So, you’ve got all the food and supplies you’ll need to hunker down in your house for a couple of weeks.
You’ll probably soon be headed for the couch to grab the remote. Perhaps you’ll just click randomly through the almost impossibly wide variety of choices of TV shows available on cable or streaming.
But, if you’d prefer to make a viewing plan for the next two — or few — weeks you’ll be spending inside, here are a few shows to check out, in various categories.
• “Blown Away,” a Canadian show, pits glass-blowing artists against each other for a cash prize and an artist residency at the Corning Museum of Glass in Corning, New York. It’s streaming on Netflix.
• The gang at Gotham Garage takes on more transformations of clunky cars and trucks — turning them into high-priced showstoppers — on “Car Masters: Rust to Riches.” Season two premieres on Netflix on March 27.
• And for fans of “Project Runway,” there are two new fashion competitions to enjoy. Netflix is streaming “Next in Fashion,” hosted by “Queer Eye’s” Tan France and designer Alexa Chung, and Amazon Prime brings “Project Runway’s” Tim Gunn and Heidi Klum back together for “Making the Cut,” premiering March 27.
• Season three of Netflix’s “Ozark” returns March 27, with financial planner Marty Byrde (Jason Bateman) still hiding out with his family in the Ozarks of Missouri and running a money-laundering scheme to please a troublesome Mexican cartel.
• Reese Witherspoon co-stars with Kerry Washington on Hulu’s “Little Fires Everywhere.” The first three episodes of the new show, on which secrets are revealed as a rich suburban housewife asks the new woman in town to be her maid, started streaming Wednesday.
• And it’s time to find out who survived the uprising of the robot “hosts” in the fantasy theme park of “Westworld.” The HBO show’s season three premiered Sunday.
• HBO’s quirky hit, “Curb Your Enthusiasm” will celebrate its 100th episode with the Sunday night finale of season 10. It’s a season in which Larry David (portrayed by Larry David) has bribed a maitre d’ to move him out of the “ugly section” of a restaurant, and is creating a coffee shop in revenge against another store.• Tales of marriage, attraction and friendship unspool on “Modern Love,” a romantic comedy series on Amazon Prime that’s based on The New York Times column of the same name. Stars include Tina Fey, Anne Hathaway and Dev Patel.

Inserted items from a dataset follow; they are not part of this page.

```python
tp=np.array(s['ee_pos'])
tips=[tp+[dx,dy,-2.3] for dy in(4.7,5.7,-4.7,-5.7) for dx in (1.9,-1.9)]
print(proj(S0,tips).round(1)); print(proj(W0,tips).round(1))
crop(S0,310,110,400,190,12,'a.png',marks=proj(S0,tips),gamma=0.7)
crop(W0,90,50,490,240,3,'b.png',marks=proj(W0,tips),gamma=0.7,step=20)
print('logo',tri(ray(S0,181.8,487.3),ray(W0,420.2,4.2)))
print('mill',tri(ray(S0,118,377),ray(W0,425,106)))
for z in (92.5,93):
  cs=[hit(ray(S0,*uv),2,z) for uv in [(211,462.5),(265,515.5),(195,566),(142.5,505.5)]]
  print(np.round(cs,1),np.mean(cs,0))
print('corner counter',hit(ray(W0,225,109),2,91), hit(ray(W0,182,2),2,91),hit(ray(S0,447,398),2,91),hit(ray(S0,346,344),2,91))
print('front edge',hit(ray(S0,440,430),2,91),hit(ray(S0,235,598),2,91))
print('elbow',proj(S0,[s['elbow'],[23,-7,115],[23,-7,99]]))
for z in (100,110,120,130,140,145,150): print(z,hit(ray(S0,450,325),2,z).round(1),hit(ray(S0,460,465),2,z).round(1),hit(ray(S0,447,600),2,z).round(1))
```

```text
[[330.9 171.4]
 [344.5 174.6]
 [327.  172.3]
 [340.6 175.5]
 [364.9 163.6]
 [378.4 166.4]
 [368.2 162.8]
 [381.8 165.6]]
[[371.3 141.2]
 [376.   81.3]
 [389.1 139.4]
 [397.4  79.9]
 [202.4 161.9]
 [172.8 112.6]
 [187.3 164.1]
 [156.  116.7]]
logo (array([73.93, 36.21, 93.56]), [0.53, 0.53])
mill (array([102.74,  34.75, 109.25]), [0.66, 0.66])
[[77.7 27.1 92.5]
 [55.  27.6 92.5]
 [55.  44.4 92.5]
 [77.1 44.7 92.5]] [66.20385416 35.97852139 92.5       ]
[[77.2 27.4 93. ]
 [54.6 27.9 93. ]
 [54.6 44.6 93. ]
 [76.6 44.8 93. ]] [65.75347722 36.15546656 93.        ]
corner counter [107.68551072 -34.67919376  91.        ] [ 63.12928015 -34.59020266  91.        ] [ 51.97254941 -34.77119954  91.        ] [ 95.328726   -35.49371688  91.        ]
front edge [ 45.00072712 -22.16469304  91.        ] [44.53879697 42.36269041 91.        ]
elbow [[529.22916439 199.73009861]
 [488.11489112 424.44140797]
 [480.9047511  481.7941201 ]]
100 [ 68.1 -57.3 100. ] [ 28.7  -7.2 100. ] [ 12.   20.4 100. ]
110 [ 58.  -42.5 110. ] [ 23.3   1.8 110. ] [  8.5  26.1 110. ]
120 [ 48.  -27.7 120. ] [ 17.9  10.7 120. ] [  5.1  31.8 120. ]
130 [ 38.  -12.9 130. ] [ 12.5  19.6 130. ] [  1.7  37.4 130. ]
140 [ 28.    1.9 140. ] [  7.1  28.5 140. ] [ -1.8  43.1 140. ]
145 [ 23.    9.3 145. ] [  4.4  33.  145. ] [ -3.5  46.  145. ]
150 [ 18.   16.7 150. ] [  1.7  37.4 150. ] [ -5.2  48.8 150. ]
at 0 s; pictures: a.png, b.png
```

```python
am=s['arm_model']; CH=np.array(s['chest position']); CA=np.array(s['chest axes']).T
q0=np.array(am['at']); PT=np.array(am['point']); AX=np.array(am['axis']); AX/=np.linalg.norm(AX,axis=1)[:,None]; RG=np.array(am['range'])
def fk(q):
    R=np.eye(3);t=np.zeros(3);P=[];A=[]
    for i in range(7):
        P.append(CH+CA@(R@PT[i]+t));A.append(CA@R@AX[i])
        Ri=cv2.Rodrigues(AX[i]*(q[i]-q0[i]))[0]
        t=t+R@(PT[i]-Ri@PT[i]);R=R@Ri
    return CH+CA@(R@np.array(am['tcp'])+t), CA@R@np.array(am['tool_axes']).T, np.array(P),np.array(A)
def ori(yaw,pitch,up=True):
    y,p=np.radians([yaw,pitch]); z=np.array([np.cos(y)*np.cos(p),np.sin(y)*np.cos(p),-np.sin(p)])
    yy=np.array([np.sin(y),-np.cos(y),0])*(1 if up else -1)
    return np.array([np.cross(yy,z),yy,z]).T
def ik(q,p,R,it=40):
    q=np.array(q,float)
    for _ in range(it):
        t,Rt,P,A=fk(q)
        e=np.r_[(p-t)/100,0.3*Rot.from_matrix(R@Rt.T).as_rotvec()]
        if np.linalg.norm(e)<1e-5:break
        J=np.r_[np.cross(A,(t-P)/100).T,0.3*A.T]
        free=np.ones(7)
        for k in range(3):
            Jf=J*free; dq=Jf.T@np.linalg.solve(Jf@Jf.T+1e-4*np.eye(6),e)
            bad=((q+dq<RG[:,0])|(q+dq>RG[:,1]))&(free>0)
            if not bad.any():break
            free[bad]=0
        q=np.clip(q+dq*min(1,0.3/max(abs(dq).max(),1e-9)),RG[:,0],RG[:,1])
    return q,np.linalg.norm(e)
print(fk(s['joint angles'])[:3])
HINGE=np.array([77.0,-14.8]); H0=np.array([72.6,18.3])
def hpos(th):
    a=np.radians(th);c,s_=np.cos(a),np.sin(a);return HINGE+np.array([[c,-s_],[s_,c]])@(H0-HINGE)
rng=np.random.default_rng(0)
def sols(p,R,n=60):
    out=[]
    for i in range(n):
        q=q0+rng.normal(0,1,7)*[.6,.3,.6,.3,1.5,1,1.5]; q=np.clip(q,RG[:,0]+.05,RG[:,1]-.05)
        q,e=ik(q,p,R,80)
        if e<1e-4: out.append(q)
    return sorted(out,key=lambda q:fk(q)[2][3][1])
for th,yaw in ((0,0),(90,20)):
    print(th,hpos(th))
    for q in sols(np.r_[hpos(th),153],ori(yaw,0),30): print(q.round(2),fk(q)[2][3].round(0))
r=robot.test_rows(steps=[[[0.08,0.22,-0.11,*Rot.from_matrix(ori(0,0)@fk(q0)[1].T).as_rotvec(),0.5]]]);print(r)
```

• Want to choose your own adventure with the stylish international thief Carmen Sandiego? In a new interactive show streaming on Netflix, “Carmen Sandiego: To Steal or Not to Steal,” families can follow Carmen through adventures in Monte Carlo, Montana and China. Viewers choose among paths for Carmen as the story twists and turns; there are eight different endings.
• “Crip Camp: A Disability Revolution,” from Barack and Michelle Obama’s production company, profiles a 1970s camp for disabled teens. The camp, near Woodstock, shaped the disability rights movement. The doc will stream on Netflix starting March 25.
• Netflix is also streaming “Lil Peep: Everybody’s Everything,” the story of the creative life and early death of American rapper, singer, songwriter and model Lil Peep (Gustav Ahr).
• You only have a few more weeks to watch new adventures of everyone’s favorite blended California clan, the Pritchetts, on ABC’s “Modern Family.” After 11 seasons and 22 Emmys, the show is winding down to its series finale at 9 p.m. Wednesday, April 8.
• With the Major League Baseball season opening day delayed by the coronavirus threat, documentary filmmaker Ken Burns just announced you can stream his 1994 series “Baseball” free at pbs.org/show/baseball.
• The nurses and midwives of Nonnatus House in 1960s London are back for another season of delivering babies and dealing with societal change on “Call the Midwife,” returning to PBS for its ninth season at 8 p.m. Sunday, March 29.